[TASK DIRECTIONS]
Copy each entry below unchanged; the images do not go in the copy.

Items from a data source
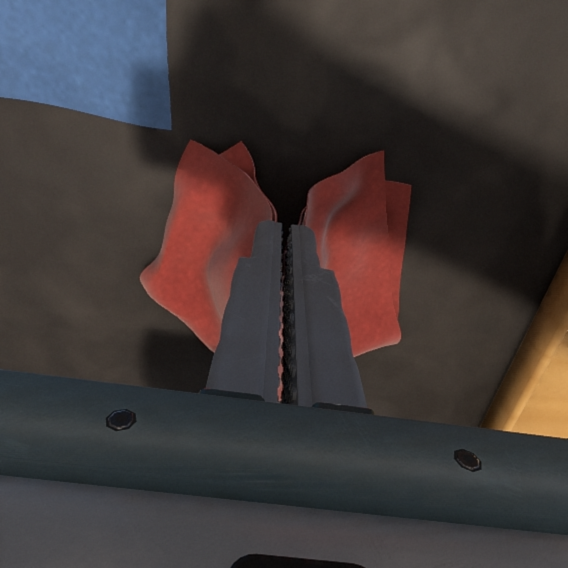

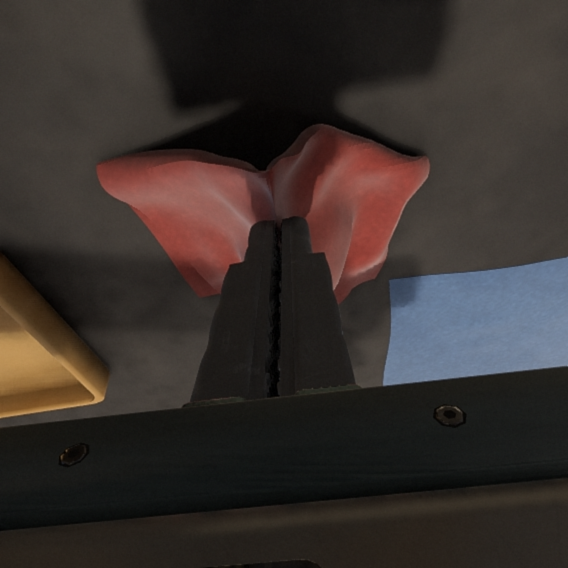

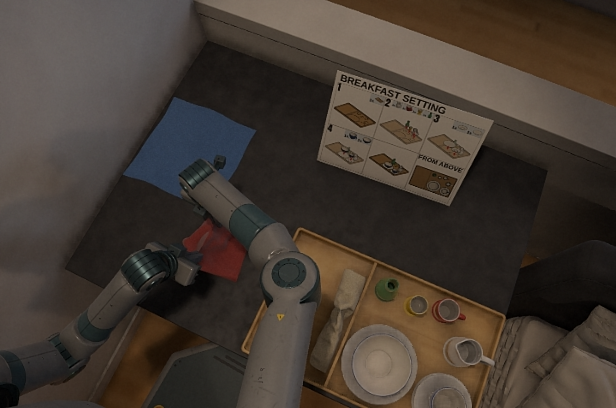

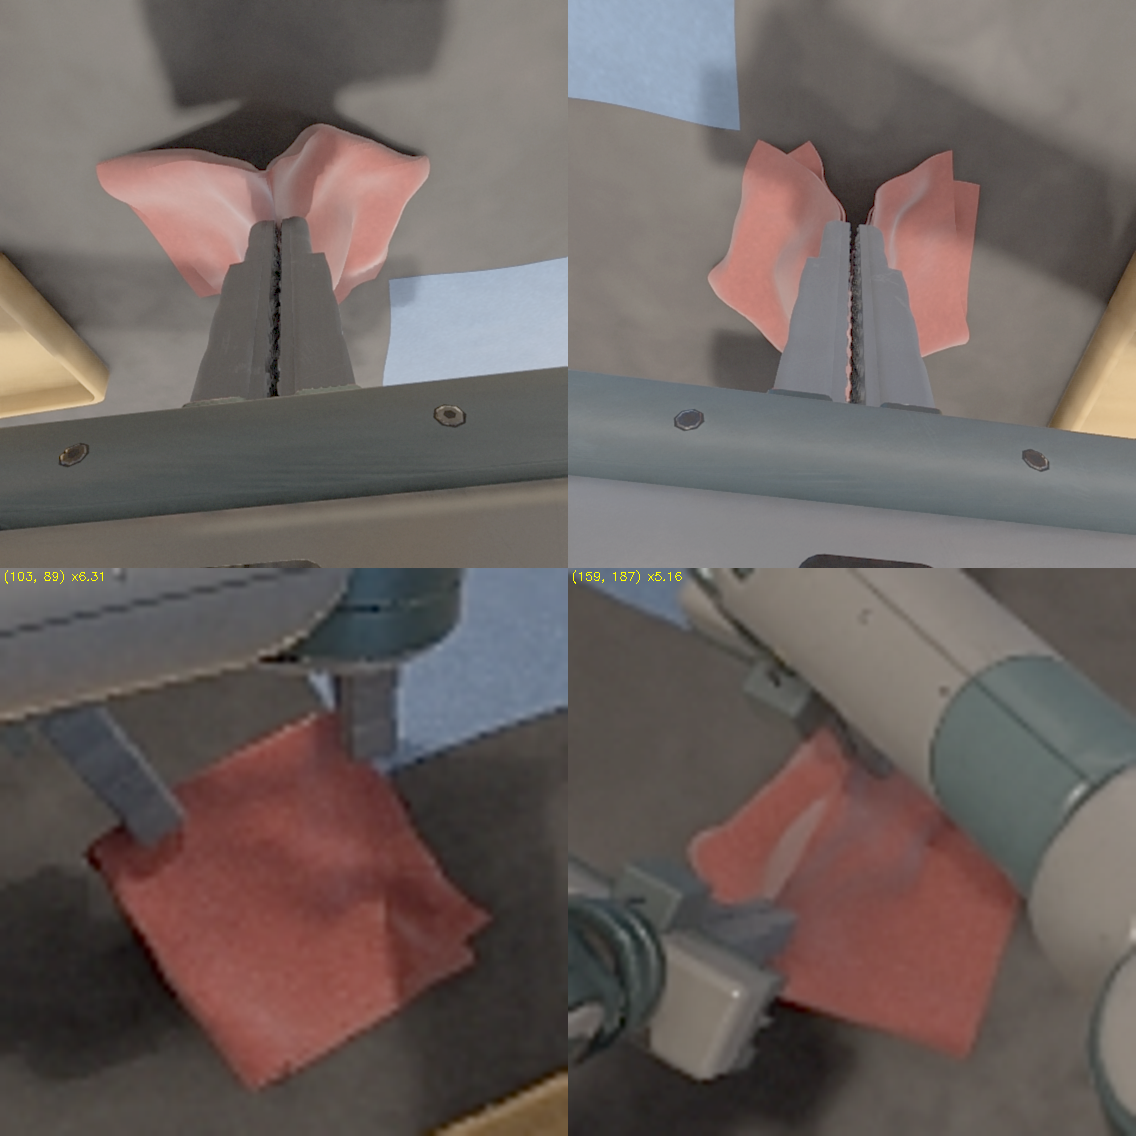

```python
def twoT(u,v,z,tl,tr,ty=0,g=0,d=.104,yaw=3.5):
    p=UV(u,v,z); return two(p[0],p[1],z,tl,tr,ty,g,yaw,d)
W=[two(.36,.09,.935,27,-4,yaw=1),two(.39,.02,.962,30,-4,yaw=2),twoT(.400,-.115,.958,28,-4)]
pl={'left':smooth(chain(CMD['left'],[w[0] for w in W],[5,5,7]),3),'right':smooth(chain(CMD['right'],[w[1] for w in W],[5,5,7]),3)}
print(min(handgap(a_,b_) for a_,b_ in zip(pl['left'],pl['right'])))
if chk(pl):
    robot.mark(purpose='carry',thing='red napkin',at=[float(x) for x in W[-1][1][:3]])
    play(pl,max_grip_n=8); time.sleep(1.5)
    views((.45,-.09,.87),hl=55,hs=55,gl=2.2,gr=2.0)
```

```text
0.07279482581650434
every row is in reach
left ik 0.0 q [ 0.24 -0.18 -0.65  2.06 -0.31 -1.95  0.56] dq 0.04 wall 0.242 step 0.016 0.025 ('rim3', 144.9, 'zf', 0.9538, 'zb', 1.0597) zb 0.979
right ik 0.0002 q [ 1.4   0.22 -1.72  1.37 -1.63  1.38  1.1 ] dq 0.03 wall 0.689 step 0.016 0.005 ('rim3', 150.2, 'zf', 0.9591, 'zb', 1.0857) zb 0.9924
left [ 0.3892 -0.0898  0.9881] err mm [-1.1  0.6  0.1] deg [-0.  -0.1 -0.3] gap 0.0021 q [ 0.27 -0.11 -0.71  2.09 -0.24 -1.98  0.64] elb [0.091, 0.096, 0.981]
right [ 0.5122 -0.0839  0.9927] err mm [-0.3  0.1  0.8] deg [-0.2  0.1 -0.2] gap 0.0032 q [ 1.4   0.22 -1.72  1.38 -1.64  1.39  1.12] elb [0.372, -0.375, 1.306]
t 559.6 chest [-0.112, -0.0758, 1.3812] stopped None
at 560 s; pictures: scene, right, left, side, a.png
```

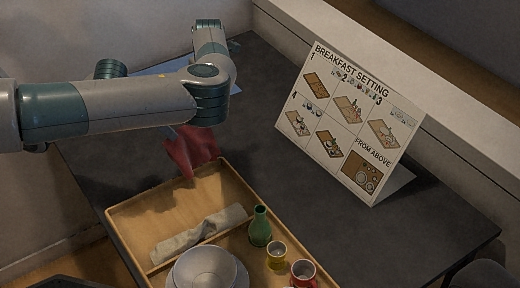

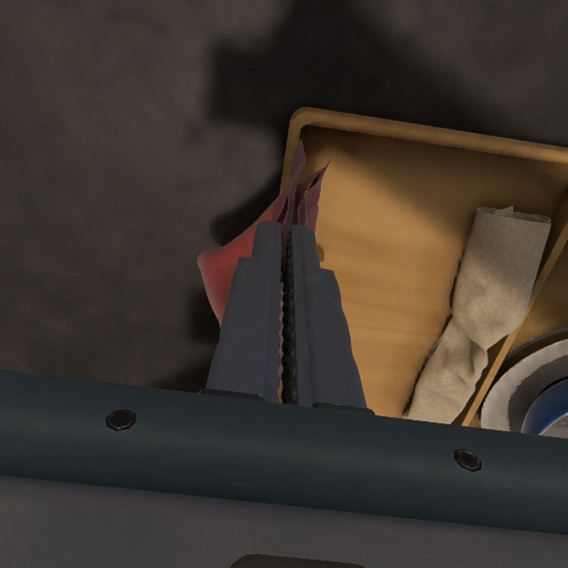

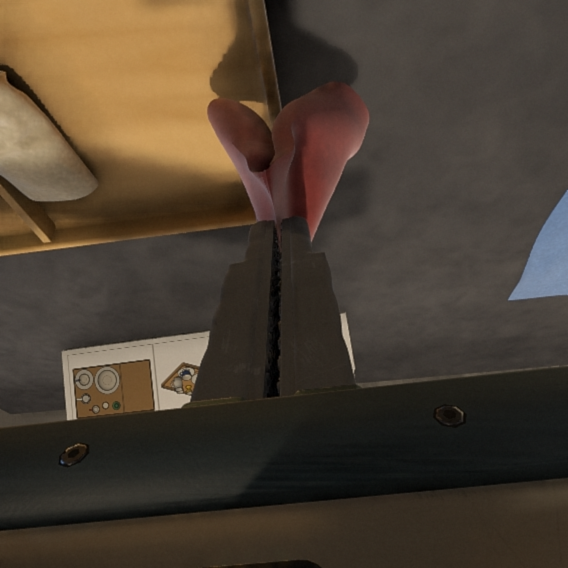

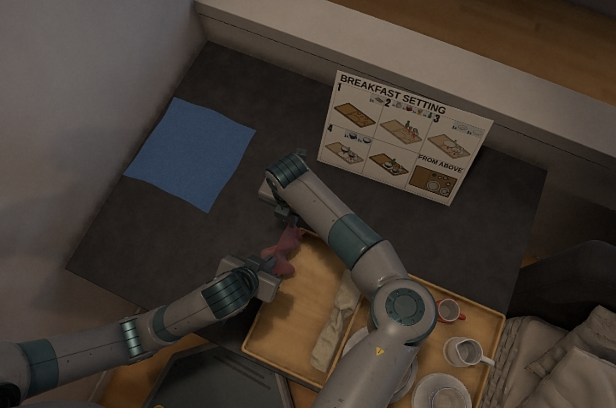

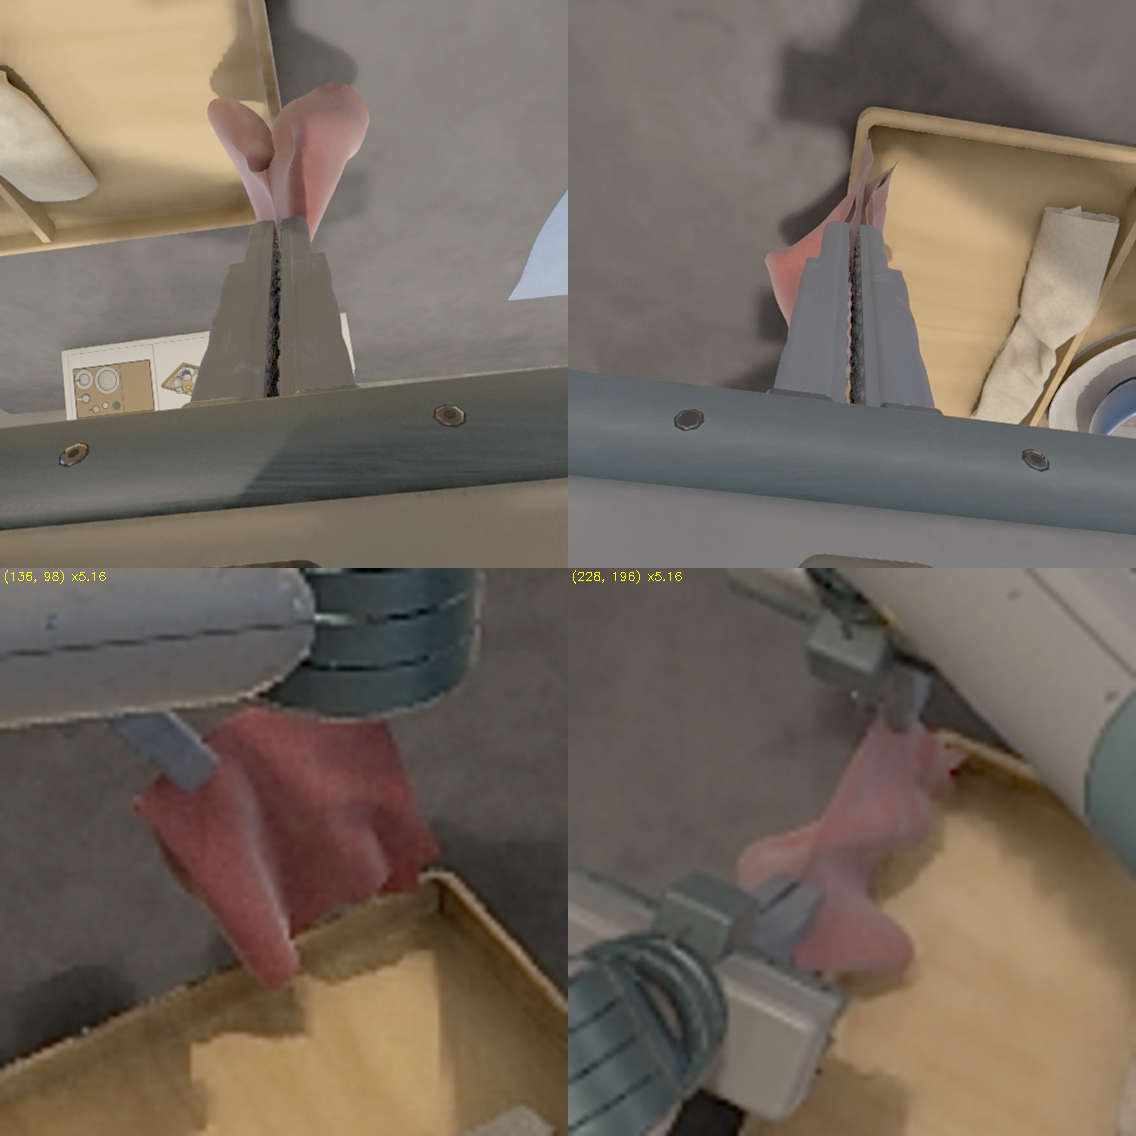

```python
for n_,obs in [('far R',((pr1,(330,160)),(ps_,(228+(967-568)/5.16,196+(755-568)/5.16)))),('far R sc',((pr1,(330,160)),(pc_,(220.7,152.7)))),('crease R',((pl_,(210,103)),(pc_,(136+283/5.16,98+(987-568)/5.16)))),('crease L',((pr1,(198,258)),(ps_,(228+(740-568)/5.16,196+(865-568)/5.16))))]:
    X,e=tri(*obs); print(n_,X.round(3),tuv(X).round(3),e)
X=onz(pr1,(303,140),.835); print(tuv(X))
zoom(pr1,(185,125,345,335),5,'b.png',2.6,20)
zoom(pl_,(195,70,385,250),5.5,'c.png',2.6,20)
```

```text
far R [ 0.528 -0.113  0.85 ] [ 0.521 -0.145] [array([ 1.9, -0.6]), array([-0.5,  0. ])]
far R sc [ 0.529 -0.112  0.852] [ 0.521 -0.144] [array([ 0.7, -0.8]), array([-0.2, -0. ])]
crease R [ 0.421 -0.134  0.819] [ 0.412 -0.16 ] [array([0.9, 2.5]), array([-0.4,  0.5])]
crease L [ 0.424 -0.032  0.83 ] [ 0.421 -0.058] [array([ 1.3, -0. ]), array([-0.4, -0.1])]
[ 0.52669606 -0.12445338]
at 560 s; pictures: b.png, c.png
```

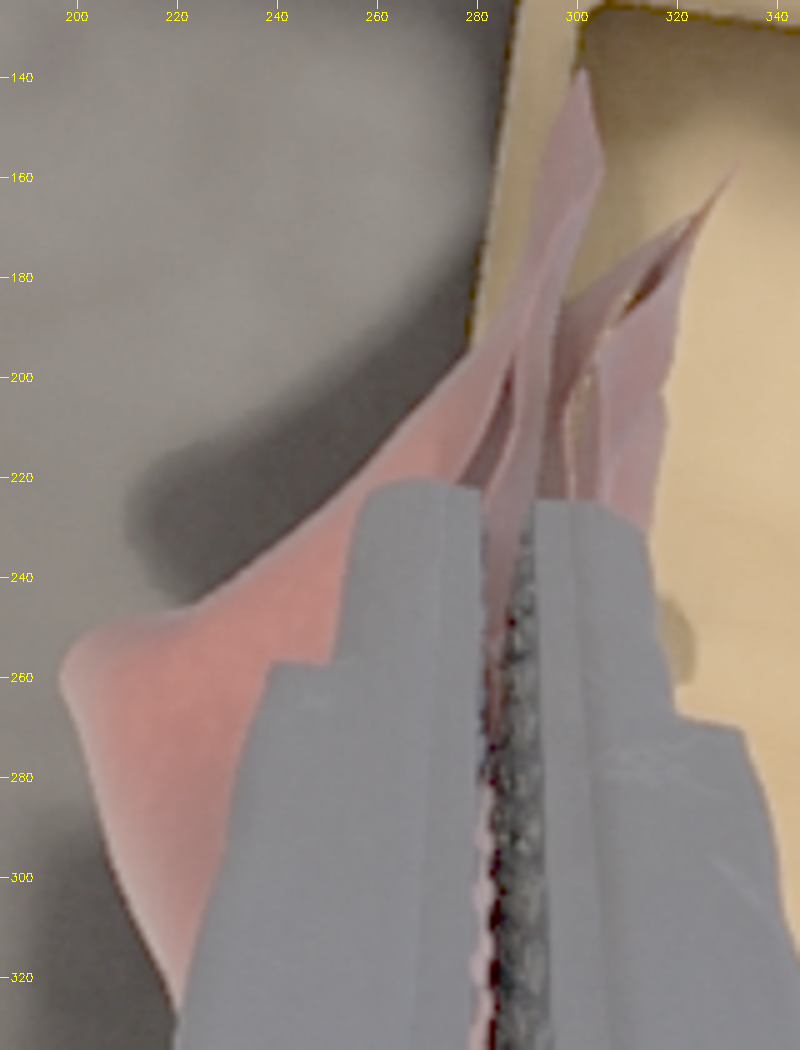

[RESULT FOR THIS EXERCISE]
```python
def twoT(u,v,z,tl,tr,ty=0,g=0,d=.104,yaw=3.5):
    p=UV(u,v,z); return two(p[0],p[1],z,tl,tr,ty,g,yaw,d)
W=[two(.36,.09,.935,27,-4,yaw=1),two(.39,.02,.962,30,-4,yaw=2),twoT(.400,-.115,.958,28,-4)]
pl={'left':smooth(chain(CMD['left'],[w[0] for w in W],[5,5,7]),3),'right':smooth(chain(CMD['right'],[w[1] for w in W],[5,5,7]),3)}
print(min(handgap(a_,b_) for a_,b_ in zip(pl['left'],pl['right'])))
if chk(pl):
    robot.mark(purpose='carry',thing='red napkin',at=[float(x) for x in W[-1][1][:3]])
    play(pl,max_grip_n=8); time.sleep(1.5)
    views((.45,-.09,.87),hl=55,hs=55,gl=2.2,gr=2.0)
```

```text
0.07279482581650434
every row is in reach
left ik 0.0 q [ 0.24 -0.18 -0.65  2.06 -0.31 -1.95  0.56] dq 0.04 wall 0.242 step 0.016 0.025 ('rim3', 144.9, 'zf', 0.9538, 'zb', 1.0597) zb 0.979
right ik 0.0002 q [ 1.4   0.22 -1.72  1.37 -1.63  1.38  1.1 ] dq 0.03 wall 0.689 step 0.016 0.005 ('rim3', 150.2, 'zf', 0.9591, 'zb', 1.0857) zb 0.9924
left [ 0.3892 -0.0898  0.9881] err mm [-1.1  0.6  0.1] deg [-0.  -0.1 -0.3] gap 0.0021 q [ 0.27 -0.11 -0.71  2.09 -0.24 -1.98  0.64] elb [0.091, 0.096, 0.981]
right [ 0.5122 -0.0839  0.9927] err mm [-0.3  0.1  0.8] deg [-0.2  0.1 -0.2] gap 0.0032 q [ 1.4   0.22 -1.72  1.38 -1.64  1.39  1.12] elb [0.372, -0.375, 1.306]
t 559.6 chest [-0.112, -0.0758, 1.3812] stopped None
at 560 s; pictures: scene, right, left, side, a.png
```






```python
for n_,obs in [('far R',((pr1,(330,160)),(ps_,(228+(967-568)/5.16,196+(755-568)/5.16)))),('far R sc',((pr1,(330,160)),(pc_,(220.7,152.7)))),('crease R',((pl_,(210,103)),(pc_,(136+283/5.16,98+(987-568)/5.16)))),('crease L',((pr1,(198,258)),(ps_,(228+(740-568)/5.16,196+(865-568)/5.16))))]:
    X,e=tri(*obs); print(n_,X.round(3),tuv(X).round(3),e)
X=onz(pr1,(303,140),.835); print(tuv(X))
zoom(pr1,(185,125,345,335),5,'b.png',2.6,20)
zoom(pl_,(195,70,385,250),5.5,'c.png',2.6,20)
```

```text
far R [ 0.528 -0.113  0.85 ] [ 0.521 -0.145] [array([ 1.9, -0.6]), array([-0.5,  0. ])]
far R sc [ 0.529 -0.112  0.852] [ 0.521 -0.144] [array([ 0.7, -0.8]), array([-0.2, -0. ])]
crease R [ 0.421 -0.134  0.819] [ 0.412 -0.16 ] [array([0.9, 2.5]), array([-0.4,  0.5])]
crease L [ 0.424 -0.032  0.83 ] [ 0.421 -0.058] [array([ 1.3, -0. ]), array([-0.4, -0.1])]
[ 0.52669606 -0.12445338]
at 560 s; pictures: b.png, c.png
```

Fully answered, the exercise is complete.